Ветер тихим воем отзывался в натянутых штагах. Море катило мимо них свои серые волны к самому краю света, и Муми-папа с грустью подумал: «Если это — разгульная жизнь, я лучше съем свою шляпу».
Острова бывают очень разные, но, если они достаточно малы и заброшены достаточно далеко в море, они непременно немного одиноки и печальны. Вокруг сменяются ветра, идёт на убыль жёлтая луна, чернеет по ночам море. Но сами острова неизменны, лишь хаттифнаты иногда приплывают к их берегам. Скалы, валуны, камни, забытые полоски земли — их и островами-то не назовёшь. Возможно, перед приходом дня они ныряют под воду и выныривают ночью, чтобы оглядеться по сторонам. Ведь мы так мало знаем. Хаттифнаты, с которыми плыл Муми-папа, останавливались на каждом таком островке. Где-то их поджидал небольшой берестяной свиток. Где-то не поджидало ничего, и остров был гладкой тюленьей спиной, вокруг которой играли волны, или рваной скалой с высокими сугробами красных водорослей. Но везде, где бы хаттифнаты ни останавливались, на самой вершине острова они оставляли маленький белый свиток.
«Они одержимы какой-то идеей, — подумал папа. — Эта идея для них важнее всего остального. И я намерен следовать за ними, пока не узнаю, что́ это».
Красные пауки им больше не попадались, но, когда лодка причаливала, папа всё же оставался на борту. Потому что эти острова напомнили ему о других островах, оставшихся далеко позади, о семейных плаваниях и тенистых бухтах, о палатке и маслёнке, которую прятали под лодку, в тень, о стаканах сока на песке и плавках, разложенных на камне… Разумеется, он нисколько не скучал по этой уютной верандной жизни.
Это была просто мимолётная мысль, навеявшая грусть. Ерунда, которая больше не шла в расчёт.
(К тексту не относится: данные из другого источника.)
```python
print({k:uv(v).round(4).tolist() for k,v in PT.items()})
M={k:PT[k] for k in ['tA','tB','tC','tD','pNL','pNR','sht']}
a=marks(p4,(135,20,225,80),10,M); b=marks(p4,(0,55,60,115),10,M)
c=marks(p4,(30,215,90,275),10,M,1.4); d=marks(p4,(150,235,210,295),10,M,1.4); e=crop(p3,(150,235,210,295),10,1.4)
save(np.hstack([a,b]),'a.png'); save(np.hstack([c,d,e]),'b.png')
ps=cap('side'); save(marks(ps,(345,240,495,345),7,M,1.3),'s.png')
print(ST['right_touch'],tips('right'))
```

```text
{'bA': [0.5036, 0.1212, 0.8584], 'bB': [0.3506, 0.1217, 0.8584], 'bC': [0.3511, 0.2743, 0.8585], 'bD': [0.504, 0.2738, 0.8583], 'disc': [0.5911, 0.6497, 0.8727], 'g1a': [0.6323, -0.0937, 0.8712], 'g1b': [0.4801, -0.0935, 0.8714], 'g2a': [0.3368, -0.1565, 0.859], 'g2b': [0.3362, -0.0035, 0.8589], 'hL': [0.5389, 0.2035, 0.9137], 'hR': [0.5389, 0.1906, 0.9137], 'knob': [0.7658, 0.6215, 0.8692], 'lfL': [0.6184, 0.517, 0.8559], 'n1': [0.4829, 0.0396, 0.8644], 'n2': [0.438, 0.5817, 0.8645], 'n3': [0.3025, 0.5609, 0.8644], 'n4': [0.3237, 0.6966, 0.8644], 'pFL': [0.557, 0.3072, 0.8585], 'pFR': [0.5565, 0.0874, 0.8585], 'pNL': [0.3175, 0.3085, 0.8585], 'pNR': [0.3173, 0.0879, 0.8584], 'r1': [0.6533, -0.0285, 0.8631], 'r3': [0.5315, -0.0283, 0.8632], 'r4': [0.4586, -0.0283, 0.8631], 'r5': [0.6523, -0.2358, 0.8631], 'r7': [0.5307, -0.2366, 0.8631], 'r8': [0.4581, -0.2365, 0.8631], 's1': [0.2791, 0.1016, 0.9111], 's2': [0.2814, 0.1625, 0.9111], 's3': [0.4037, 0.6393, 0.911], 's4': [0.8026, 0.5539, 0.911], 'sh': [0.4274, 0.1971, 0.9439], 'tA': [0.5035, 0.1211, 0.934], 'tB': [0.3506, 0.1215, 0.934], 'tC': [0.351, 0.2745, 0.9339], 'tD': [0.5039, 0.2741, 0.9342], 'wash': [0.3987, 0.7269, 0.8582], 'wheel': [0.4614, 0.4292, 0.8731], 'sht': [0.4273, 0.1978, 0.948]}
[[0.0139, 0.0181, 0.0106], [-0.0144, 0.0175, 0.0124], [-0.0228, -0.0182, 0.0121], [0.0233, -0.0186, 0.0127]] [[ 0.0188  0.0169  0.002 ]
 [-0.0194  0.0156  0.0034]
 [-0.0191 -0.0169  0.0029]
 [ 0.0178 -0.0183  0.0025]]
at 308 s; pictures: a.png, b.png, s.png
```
Папа вообще теперь рассуждал иначе. Он всё реже вспоминал, что́ ему довелось повидать за свою привольную и кипучую жизнь, и столь же редко мечтал о том, что́ принесут ему грядущие дни.
Его мысли скользили вперёд, как лодка, без воспоминаний и надежд, как странствующие серые волны, которым не важно, доберутся они до горизонта или нет.
С хаттифнатами папа больше не заговаривал. Он вместе с ними глядел на море, его глаза, подобно их глазам, выцвели и отражали меняющийся цвет неба. И когда на горизонте попадались новые острова, папа не шевелился, разве что хвост легонько постукивал по настилу на дне лодки.
«Интересно, — как-то раз задумался папа, когда лодка скользила по бесконечной мёртвой зыби, — интересно, не становлюсь ли я сам похож на хаттифната?»